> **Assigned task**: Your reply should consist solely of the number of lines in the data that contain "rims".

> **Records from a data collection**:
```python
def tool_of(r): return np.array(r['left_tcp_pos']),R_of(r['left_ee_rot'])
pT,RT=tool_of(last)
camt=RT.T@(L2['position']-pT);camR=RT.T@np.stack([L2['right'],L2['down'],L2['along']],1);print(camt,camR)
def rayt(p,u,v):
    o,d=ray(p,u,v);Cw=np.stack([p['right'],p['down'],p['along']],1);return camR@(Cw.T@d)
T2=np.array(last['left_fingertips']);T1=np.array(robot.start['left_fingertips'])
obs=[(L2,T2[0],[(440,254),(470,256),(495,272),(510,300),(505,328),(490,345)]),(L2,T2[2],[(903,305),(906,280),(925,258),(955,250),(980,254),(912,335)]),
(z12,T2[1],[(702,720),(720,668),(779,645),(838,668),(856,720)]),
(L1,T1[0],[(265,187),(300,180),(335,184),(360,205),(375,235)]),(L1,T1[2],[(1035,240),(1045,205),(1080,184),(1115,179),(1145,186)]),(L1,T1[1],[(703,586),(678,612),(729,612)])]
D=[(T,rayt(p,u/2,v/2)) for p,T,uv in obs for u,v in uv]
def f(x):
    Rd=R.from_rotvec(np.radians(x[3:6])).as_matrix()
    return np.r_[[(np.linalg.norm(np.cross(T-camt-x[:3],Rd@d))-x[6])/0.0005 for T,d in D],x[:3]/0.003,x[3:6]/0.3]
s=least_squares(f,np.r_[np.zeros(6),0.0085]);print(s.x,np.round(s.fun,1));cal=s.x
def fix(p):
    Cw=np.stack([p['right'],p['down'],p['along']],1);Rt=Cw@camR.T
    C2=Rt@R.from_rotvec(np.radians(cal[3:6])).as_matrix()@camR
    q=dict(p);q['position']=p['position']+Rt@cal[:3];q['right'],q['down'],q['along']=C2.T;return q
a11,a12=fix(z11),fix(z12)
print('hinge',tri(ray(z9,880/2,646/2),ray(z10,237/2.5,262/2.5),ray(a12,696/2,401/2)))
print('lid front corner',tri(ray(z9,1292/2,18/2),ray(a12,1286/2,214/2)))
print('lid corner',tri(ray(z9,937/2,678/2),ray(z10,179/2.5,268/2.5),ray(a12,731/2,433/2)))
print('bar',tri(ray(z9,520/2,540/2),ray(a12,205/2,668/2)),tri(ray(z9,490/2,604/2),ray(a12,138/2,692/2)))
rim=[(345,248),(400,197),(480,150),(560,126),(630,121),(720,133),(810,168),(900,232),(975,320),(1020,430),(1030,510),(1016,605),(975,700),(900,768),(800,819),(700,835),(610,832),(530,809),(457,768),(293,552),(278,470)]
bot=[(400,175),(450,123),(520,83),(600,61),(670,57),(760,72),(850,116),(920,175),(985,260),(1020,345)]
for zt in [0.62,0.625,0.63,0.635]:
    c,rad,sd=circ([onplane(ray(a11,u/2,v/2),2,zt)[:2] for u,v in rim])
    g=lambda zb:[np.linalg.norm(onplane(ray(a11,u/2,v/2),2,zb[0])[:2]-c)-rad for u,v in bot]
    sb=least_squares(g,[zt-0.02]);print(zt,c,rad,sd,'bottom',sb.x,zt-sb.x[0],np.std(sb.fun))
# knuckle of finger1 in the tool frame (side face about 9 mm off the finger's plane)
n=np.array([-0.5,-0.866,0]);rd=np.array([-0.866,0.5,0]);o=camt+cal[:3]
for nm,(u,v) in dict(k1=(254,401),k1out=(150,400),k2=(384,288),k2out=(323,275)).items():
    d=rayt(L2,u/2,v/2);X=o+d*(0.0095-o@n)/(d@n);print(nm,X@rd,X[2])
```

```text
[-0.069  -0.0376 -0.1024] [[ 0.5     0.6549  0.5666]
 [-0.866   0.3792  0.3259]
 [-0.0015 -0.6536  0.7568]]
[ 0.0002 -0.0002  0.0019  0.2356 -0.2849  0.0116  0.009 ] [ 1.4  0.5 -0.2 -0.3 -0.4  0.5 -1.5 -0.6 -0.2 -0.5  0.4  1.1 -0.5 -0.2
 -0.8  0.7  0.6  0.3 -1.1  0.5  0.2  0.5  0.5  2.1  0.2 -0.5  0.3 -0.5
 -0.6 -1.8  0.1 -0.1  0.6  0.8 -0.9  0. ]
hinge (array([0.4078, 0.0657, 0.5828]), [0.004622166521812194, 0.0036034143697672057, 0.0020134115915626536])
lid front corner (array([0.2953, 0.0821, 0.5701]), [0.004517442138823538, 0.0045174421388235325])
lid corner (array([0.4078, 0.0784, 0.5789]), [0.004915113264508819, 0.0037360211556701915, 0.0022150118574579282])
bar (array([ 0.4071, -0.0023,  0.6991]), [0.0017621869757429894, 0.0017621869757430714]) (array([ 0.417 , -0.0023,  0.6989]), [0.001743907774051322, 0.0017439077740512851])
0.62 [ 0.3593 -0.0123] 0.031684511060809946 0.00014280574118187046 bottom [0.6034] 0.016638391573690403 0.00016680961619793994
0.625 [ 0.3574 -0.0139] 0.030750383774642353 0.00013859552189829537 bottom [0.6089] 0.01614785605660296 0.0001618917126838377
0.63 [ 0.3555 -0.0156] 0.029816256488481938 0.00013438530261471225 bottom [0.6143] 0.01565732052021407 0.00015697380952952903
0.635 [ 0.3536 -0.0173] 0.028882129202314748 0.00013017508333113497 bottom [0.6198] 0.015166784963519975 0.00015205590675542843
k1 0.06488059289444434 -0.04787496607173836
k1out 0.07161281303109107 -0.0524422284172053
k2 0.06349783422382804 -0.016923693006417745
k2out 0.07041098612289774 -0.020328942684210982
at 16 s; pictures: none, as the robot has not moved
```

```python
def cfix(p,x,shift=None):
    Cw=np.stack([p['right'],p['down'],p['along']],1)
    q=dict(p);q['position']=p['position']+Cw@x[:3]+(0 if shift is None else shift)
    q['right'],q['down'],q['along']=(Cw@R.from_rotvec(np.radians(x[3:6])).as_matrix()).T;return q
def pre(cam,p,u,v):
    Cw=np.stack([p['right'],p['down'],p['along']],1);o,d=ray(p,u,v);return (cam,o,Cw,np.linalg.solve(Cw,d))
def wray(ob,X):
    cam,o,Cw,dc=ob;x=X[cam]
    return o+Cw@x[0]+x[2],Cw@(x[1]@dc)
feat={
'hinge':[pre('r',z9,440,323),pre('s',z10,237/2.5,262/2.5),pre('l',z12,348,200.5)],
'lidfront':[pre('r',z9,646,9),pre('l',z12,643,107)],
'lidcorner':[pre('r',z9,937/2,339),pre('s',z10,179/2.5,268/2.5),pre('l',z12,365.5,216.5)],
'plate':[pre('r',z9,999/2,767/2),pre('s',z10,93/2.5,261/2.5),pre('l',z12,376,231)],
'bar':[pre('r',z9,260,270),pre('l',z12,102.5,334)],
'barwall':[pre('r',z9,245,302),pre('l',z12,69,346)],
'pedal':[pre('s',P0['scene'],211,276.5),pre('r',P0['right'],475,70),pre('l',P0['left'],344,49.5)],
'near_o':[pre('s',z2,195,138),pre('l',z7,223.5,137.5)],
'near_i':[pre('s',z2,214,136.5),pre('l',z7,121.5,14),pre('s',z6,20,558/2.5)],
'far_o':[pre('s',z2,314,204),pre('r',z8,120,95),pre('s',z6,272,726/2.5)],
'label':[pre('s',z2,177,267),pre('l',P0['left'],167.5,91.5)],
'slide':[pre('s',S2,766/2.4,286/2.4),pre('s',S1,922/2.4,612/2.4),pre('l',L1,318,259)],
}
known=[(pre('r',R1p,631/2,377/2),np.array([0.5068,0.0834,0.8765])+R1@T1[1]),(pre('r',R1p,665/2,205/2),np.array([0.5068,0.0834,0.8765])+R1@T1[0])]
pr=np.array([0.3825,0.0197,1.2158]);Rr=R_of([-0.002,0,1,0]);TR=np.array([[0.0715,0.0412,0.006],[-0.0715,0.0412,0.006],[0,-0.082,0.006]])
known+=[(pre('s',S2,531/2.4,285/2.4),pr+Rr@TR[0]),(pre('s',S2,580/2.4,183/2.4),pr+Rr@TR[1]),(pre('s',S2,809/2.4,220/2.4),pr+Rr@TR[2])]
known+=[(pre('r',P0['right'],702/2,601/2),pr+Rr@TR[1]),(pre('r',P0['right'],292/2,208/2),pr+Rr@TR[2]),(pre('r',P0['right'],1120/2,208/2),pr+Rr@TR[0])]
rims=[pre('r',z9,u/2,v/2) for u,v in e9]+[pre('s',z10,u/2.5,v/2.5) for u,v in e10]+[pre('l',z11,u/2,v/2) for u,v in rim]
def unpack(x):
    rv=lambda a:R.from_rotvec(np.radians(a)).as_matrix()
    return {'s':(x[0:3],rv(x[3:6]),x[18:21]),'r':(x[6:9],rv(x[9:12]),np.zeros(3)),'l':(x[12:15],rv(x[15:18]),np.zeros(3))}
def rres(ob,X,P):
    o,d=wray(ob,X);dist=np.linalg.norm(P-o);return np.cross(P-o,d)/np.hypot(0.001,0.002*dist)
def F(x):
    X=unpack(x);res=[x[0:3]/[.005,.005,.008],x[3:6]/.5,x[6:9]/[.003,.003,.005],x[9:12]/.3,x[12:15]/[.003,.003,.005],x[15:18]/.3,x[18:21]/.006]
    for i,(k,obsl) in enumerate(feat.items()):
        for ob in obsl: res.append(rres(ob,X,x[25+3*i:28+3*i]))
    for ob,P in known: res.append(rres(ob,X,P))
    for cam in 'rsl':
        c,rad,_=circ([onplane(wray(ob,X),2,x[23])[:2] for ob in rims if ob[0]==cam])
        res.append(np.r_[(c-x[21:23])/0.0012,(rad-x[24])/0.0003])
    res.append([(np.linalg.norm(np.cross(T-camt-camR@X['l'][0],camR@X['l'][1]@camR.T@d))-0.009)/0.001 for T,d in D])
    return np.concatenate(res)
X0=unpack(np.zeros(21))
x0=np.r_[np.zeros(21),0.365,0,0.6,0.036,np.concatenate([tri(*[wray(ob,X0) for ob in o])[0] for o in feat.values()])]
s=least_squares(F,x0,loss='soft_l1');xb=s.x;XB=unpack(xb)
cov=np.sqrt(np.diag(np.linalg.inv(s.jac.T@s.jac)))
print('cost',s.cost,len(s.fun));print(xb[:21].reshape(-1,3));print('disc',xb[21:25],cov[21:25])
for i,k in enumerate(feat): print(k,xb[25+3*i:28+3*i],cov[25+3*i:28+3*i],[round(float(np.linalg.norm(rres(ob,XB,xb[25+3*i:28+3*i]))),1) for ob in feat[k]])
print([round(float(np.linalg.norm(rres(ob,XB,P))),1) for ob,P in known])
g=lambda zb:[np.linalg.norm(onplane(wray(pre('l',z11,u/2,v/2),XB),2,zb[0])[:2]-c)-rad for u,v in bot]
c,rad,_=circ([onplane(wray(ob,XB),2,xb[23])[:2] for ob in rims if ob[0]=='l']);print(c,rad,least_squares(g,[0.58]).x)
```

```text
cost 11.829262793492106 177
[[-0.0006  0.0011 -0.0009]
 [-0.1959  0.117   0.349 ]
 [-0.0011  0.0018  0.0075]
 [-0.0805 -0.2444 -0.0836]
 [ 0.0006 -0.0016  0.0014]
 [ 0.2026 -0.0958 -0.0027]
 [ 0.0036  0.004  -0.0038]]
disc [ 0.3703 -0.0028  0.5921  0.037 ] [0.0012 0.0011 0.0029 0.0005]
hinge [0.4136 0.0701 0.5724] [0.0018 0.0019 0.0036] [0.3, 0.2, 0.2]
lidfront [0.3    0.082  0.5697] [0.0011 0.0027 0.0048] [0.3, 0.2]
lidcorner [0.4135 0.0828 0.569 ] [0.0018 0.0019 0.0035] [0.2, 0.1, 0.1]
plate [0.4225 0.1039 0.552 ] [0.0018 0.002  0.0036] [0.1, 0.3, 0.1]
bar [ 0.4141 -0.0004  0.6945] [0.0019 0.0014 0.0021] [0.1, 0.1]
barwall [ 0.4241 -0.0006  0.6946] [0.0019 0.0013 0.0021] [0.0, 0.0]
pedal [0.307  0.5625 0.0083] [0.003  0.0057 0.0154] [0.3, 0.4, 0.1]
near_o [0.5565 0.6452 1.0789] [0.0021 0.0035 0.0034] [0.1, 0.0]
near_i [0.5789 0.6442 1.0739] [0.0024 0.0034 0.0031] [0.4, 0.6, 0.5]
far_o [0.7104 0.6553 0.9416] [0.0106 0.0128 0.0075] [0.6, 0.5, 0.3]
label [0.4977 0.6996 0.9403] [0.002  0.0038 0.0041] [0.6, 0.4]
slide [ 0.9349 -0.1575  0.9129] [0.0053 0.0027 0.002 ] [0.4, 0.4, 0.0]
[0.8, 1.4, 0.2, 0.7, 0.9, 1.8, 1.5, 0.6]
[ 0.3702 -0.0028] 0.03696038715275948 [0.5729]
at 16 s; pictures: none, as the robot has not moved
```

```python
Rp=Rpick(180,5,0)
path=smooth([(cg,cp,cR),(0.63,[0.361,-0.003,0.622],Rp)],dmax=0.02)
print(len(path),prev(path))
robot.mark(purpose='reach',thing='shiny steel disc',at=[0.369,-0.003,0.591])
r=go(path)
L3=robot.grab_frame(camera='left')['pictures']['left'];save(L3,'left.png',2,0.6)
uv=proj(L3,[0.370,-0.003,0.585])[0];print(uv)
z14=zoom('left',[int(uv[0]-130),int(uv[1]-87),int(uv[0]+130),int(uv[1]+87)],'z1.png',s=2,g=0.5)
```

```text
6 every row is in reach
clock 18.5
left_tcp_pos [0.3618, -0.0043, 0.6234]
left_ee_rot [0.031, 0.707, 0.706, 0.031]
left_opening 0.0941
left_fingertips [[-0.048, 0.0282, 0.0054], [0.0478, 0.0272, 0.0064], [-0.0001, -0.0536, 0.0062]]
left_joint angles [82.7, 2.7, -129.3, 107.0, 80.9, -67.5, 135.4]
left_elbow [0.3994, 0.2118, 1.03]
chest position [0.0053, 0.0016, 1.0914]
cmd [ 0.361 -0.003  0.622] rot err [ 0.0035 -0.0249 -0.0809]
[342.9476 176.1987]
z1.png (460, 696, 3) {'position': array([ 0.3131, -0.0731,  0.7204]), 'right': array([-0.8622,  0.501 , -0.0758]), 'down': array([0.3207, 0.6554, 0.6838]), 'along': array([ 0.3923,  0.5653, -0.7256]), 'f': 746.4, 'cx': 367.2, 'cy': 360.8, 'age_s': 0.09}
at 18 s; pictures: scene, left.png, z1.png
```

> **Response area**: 3